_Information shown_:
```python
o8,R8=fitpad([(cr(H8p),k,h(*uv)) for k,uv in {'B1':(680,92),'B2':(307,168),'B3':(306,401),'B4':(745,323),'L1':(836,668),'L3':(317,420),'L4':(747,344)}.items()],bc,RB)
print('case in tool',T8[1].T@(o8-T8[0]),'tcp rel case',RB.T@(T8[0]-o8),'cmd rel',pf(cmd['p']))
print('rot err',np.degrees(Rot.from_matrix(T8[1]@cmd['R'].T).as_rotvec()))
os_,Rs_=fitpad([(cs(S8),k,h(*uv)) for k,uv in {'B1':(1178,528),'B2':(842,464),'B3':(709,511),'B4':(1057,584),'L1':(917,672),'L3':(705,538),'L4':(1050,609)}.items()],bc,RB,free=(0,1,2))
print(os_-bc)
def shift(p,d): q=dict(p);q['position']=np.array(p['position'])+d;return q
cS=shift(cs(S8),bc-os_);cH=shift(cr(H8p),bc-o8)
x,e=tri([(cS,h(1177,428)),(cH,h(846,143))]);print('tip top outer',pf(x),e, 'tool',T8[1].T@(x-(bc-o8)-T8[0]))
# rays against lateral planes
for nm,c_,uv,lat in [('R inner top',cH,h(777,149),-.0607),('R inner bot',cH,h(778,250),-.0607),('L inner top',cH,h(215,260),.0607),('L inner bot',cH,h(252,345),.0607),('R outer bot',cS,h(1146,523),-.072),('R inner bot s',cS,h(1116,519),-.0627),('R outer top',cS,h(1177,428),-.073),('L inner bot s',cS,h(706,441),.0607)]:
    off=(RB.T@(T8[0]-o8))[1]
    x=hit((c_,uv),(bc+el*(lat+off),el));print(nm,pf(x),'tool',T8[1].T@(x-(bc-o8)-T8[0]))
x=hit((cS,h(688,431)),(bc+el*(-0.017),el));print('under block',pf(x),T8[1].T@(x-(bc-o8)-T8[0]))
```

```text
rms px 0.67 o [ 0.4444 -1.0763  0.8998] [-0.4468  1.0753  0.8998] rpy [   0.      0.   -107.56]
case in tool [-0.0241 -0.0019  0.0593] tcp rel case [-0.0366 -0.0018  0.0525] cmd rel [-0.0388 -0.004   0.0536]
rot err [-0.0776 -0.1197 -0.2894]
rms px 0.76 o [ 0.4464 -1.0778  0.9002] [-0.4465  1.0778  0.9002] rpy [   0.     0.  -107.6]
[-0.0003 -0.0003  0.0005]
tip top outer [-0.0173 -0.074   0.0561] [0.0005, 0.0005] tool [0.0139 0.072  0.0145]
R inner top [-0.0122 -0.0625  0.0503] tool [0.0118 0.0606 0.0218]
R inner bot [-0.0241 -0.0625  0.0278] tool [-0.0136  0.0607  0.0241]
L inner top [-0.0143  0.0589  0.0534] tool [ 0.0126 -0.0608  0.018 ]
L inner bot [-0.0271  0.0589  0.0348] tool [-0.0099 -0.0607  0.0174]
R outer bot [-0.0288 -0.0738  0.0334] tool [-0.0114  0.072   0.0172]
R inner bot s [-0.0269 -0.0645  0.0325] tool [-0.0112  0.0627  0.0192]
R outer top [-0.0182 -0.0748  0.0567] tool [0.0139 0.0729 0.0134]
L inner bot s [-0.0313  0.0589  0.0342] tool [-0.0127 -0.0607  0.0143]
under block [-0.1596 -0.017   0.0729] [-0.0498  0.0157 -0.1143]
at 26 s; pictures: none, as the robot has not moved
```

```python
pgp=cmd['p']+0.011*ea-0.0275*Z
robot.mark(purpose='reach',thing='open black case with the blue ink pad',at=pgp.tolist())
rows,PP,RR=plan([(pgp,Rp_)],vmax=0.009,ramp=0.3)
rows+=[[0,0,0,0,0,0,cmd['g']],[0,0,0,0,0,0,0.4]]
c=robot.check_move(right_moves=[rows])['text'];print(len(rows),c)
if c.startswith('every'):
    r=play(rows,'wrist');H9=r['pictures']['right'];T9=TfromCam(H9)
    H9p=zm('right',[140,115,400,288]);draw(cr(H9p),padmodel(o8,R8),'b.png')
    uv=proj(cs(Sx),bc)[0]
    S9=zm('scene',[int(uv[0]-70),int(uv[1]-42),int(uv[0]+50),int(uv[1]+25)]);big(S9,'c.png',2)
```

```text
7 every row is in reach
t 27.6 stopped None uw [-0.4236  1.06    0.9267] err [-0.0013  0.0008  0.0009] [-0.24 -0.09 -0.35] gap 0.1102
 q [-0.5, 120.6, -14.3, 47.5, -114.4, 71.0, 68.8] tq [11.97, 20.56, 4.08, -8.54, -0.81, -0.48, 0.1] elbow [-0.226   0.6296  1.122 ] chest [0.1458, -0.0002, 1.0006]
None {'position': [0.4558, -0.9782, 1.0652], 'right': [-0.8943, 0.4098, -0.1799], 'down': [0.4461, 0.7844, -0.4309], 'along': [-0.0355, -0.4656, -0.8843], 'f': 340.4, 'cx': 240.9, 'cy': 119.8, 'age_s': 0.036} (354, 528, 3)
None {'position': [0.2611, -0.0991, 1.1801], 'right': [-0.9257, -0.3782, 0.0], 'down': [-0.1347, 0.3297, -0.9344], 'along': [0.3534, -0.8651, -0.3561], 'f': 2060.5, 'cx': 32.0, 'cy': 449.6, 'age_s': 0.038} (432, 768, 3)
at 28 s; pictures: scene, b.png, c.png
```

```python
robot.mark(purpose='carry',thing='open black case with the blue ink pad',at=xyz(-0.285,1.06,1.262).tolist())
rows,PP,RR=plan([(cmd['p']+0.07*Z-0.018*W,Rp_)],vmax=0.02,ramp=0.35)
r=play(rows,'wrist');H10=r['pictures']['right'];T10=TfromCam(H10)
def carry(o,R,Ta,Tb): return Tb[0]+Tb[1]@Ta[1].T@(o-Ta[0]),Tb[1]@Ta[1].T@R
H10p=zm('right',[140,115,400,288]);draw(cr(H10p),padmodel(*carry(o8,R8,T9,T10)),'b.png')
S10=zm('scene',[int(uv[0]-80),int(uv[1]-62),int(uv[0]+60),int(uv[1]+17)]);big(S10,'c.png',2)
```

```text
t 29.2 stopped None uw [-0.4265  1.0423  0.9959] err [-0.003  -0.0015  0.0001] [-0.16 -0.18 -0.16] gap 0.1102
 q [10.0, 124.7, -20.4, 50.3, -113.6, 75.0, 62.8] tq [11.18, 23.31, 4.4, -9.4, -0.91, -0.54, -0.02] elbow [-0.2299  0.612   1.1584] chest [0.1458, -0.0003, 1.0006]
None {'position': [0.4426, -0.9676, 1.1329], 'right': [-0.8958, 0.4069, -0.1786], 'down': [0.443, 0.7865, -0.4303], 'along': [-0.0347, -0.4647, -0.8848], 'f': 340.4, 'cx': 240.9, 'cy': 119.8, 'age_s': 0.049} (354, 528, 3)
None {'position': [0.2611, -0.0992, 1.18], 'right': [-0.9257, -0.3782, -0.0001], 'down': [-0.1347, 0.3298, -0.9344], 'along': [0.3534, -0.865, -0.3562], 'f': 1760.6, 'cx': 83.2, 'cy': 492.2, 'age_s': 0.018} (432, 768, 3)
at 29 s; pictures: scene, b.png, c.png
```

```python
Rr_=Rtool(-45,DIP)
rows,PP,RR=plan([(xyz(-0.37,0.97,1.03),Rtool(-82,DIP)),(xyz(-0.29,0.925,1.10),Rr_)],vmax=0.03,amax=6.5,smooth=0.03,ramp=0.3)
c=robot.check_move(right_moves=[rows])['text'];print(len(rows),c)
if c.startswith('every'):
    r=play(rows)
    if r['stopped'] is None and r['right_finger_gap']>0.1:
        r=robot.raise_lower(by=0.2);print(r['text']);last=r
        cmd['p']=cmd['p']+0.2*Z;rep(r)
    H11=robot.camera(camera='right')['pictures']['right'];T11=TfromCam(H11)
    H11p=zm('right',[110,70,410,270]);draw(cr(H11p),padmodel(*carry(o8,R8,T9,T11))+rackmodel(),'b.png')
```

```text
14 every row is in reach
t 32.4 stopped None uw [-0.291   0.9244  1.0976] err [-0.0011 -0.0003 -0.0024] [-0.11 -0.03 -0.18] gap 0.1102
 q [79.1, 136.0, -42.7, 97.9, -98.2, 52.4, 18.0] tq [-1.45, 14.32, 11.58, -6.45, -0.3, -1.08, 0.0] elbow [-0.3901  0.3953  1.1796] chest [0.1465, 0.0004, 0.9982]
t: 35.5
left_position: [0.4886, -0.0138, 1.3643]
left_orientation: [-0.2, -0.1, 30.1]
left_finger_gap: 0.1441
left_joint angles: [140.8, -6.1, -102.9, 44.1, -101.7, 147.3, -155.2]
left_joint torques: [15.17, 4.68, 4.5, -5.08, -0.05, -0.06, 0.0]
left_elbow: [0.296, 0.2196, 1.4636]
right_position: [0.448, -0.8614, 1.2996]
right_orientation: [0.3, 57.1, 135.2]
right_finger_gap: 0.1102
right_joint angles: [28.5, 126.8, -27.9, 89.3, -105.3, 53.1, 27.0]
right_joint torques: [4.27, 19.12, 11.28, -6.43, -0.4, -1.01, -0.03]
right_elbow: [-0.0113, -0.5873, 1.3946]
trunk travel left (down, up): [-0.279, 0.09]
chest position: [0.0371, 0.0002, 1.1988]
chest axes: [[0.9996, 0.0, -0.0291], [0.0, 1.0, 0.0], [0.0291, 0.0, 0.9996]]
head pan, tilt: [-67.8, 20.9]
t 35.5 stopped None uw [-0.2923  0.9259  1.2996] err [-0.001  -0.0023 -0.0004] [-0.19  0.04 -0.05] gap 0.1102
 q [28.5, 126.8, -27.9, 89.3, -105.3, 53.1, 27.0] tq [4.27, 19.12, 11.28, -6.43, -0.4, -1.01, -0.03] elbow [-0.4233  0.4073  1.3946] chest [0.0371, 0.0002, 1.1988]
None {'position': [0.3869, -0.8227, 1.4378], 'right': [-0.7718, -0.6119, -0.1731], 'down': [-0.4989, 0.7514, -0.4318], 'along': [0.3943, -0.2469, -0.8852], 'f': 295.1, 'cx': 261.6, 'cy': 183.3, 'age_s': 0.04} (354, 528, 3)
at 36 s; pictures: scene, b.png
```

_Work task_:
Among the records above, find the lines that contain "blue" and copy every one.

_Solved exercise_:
robot.mark(purpose='reach',thing='open black case with the blue ink pad',at=pgp.tolist())
robot.mark(purpose='carry',thing='open black case with the blue ink pad',at=xyz(-0.285,1.06,1.262).tolist())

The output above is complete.